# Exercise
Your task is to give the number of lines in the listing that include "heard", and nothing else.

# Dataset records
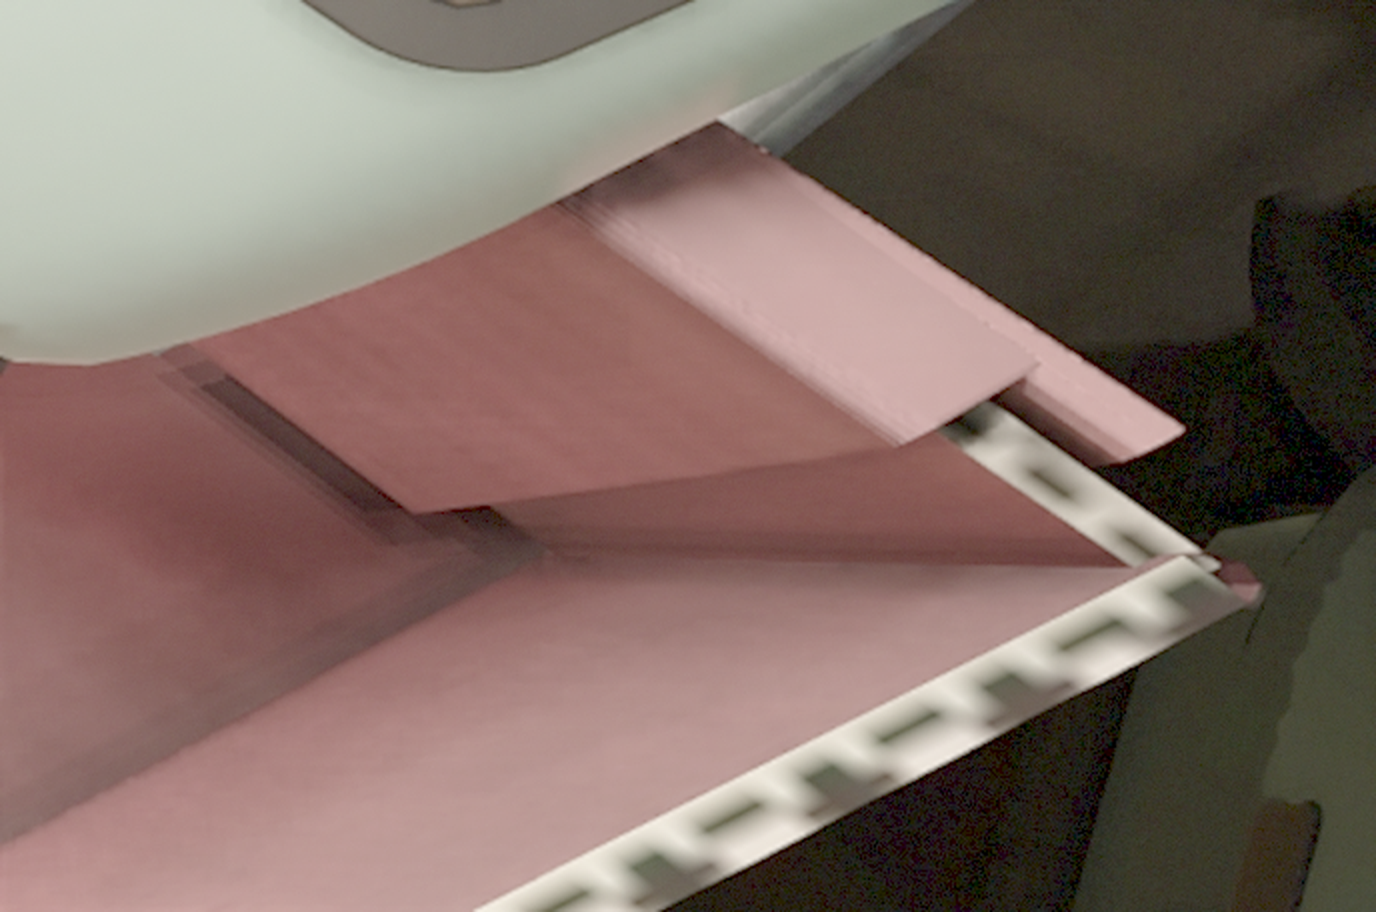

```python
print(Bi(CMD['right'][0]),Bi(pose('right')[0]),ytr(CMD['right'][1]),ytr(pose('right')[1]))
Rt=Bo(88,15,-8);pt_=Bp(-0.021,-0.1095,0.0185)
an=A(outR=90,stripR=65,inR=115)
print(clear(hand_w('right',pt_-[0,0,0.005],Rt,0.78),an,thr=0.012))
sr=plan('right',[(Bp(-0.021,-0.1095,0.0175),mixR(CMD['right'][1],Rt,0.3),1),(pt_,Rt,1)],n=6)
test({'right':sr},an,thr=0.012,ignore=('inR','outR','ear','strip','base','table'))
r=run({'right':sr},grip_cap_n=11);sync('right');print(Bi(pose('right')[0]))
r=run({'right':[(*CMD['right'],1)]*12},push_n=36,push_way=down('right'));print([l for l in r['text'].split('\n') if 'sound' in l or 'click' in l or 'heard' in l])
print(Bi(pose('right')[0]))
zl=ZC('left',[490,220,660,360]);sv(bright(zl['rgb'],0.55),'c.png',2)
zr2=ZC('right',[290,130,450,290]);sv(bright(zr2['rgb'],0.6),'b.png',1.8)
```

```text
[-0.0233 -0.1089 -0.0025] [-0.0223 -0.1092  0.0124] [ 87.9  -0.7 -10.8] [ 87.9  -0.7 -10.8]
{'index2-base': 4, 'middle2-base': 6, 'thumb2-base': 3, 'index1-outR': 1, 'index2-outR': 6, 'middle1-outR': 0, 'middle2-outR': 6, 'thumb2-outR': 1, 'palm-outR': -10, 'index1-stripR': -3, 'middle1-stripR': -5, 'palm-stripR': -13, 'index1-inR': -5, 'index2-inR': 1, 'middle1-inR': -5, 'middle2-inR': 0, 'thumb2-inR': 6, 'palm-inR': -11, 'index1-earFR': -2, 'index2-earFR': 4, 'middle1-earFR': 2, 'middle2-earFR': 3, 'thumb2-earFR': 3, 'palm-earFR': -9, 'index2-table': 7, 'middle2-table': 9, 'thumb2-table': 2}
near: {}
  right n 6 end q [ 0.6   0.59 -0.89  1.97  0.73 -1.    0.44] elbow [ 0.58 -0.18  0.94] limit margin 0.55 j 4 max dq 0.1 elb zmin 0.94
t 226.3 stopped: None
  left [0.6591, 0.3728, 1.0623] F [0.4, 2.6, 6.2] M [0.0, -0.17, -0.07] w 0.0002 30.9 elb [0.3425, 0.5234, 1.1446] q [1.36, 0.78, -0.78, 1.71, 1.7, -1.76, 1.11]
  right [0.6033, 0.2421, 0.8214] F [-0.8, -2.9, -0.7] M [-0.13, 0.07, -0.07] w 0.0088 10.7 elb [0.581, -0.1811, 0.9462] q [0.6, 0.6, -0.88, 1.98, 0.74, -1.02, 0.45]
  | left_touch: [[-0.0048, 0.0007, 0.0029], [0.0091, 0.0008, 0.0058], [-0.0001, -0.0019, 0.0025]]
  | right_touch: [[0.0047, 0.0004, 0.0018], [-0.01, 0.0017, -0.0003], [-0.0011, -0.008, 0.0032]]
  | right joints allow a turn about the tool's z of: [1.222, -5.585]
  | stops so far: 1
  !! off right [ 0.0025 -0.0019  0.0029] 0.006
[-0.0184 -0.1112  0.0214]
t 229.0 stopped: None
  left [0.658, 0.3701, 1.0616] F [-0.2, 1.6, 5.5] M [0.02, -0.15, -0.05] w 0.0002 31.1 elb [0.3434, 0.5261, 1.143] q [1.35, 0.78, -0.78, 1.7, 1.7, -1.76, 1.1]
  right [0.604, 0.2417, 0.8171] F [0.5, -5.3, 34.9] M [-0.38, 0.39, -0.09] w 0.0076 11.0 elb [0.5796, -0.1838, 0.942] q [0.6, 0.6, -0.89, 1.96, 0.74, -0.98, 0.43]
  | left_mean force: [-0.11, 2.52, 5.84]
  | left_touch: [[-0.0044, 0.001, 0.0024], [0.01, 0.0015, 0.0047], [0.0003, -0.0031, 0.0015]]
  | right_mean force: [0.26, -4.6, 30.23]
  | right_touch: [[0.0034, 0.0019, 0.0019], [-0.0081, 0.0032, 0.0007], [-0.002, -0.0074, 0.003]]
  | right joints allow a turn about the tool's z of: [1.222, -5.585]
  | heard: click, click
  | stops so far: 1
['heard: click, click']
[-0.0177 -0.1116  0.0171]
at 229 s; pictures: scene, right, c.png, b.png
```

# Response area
3